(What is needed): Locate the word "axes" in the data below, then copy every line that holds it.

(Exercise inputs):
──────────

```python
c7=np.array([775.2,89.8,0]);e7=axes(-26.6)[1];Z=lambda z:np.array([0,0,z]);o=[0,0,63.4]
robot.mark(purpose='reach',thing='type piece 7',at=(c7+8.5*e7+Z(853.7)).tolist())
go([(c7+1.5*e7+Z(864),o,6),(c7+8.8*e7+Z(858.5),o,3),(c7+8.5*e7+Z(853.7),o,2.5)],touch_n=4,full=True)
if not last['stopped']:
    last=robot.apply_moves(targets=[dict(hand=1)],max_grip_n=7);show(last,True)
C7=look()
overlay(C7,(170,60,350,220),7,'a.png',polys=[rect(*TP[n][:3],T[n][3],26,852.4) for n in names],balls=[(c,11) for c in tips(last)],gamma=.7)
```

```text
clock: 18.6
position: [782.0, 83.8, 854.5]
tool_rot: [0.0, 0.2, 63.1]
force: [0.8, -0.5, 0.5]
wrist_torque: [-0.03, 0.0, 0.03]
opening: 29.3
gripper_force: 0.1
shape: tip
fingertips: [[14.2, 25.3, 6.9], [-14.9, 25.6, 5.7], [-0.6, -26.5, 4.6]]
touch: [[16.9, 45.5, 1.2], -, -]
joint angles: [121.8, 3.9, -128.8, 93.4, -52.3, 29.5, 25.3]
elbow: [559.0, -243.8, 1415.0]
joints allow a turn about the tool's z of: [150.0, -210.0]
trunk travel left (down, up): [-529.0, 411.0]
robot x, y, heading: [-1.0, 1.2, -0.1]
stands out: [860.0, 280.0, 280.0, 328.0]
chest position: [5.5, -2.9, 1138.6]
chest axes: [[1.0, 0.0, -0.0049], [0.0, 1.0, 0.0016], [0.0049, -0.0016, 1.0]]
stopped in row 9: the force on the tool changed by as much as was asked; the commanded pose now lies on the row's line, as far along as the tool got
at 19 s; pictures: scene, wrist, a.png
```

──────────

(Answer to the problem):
c7=np.array([775.2,89.8,0]);e7=axes(-26.6)[1];Z=lambda z:np.array([0,0,z]);o=[0,0,63.4]
chest axes: [[1.0, 0.0, -0.0049], [0.0, 1.0, 0.0016], [0.0049, -0.0016, 1.0]]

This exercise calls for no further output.